No final das contas, embora eu já esteja bem mais velha do que quando comecei e não tenha o mesmo "estilo" de jogo no simulador, The Sims está sendo mais divertido do que nunca - é como se morar sozinha em um apartamento humilde porém completamente meu no jogo compensasse um pouquinho o fato das coisas não irem exatamente como o planejado na vida real. A pergunta do meu amigo, contudo, continuava cutucando em algum lugar da minha mente: qual era o sentido de jogar algo que imitava a vida real? Dedicar meu tempo ao jogo não acabava por se tornar um obstáculo para conquistar justamente as coisas que eu almejava em jogo - visto que eu me dedicava menos a coisas ditas como "mais importantes"? A unica resposta que pareceu certa para mim foi que não precisa ter sentido, só precisa ser divertido
Acontece que, ultimamente, nossa sociedade da pressa e da produtividade colocou o lazer como algo fútil, uma perca do precioso tempo. O ócio é visto como contraprodutivo e julgado como preguiça, enquanto a sobrecarga e o estresse que vivemos cotidianamente não apenas são aclamados como esforço e trabalho duro, como incentivados desde muito cedo. Já na escola aprendemos que o dever vem antes da diversão e, juro, eu compreendo e concordo com a importância de nos comprometermos com nossas responsabilidades - mas me recuso a acreditar que devemos virar máquinas que se sentem culpadas por tirar alguns minutos para respirar e se divertir. É como se estivéssemos o tempo todo com a barra de diversão no mínimo e, olha, minha experiência de jogo no The Sims 4 mostra que o humor tenso por falta de atividades interessantes é bem prejudicial para qualquer outra ação que você queira exercer. Então relaxe, pegue um livro ou instale um jogo novo - você merece um tempo para fazer o que ama. 
Meu amor é um pouco Felícia até no The Sims (imagem extremamente fidedigna)

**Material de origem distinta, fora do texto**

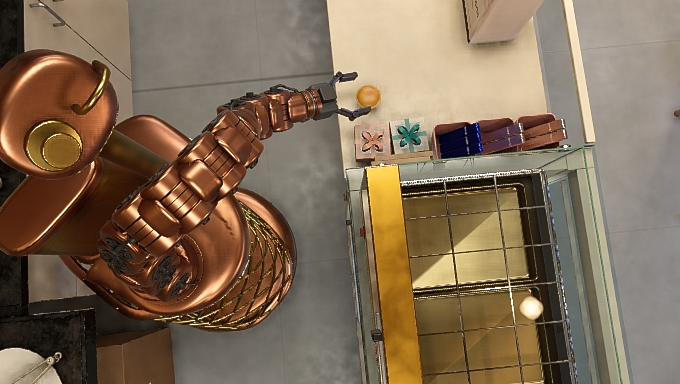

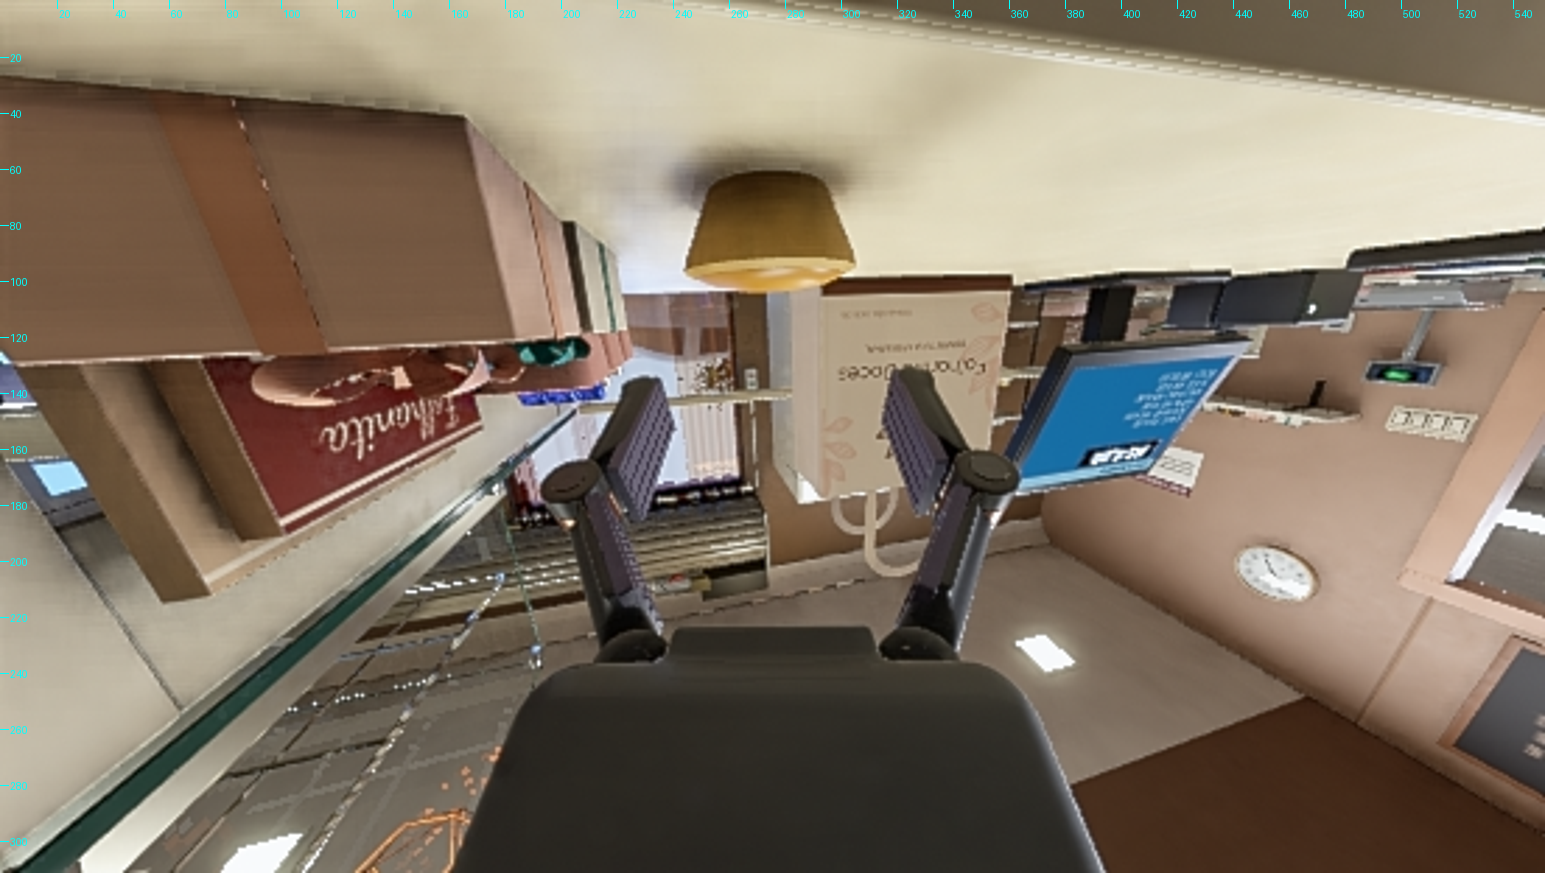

Essa postagem acabou ficando um bocado maior do que eu tinha planejado a princípio... Oh, well, espero que algum de vocês tenha tido a paciência de chegar até aqui - e que tenham gostado, principalmente! Seguindo o meu próprio conselho, vou ali ler um pouquinho...

Vocês também jogam ou já jogaram The Sims? Também toca de alguma forma? Me contem nos comentários!